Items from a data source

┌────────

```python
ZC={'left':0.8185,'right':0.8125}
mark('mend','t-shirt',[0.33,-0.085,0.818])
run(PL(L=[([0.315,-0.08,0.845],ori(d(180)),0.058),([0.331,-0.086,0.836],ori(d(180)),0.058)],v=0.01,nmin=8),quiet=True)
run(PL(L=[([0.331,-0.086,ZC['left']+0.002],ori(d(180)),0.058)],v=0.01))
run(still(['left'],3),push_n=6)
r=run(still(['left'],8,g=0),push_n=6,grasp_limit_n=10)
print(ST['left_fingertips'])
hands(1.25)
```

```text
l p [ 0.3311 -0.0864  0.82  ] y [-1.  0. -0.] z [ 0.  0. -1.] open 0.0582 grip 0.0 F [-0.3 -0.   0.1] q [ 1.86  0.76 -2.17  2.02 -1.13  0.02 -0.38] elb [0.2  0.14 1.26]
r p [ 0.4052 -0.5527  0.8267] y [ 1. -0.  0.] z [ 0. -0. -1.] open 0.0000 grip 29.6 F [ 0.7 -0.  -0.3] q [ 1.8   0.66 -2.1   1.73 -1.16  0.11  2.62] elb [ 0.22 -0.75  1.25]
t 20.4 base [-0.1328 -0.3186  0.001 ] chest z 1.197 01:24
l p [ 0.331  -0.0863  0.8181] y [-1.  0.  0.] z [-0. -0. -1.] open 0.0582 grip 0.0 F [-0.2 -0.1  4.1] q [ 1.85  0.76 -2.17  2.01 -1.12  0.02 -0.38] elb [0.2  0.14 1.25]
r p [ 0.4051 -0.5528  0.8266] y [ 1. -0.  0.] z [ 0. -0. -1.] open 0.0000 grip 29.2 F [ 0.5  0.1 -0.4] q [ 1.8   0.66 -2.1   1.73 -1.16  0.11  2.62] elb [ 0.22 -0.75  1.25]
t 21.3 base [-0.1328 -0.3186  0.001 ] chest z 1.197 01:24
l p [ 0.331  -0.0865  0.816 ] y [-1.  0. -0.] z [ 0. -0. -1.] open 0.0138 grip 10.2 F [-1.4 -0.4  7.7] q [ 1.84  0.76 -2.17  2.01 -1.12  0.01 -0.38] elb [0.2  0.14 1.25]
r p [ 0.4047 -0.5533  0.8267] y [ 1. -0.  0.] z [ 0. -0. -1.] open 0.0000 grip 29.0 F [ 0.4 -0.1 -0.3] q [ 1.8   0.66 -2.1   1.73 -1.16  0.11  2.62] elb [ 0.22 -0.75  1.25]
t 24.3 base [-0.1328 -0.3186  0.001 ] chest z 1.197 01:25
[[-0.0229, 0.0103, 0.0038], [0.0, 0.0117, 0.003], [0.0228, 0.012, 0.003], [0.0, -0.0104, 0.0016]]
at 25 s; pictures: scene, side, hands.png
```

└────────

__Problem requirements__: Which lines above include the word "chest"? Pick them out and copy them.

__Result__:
t 20.4 base [-0.1328 -0.3186  0.001 ] chest z 1.197 01:24
t 21.3 base [-0.1328 -0.3186  0.001 ] chest z 1.197 01:24
t 24.3 base [-0.1328 -0.3186  0.001 ] chest z 1.197 01:25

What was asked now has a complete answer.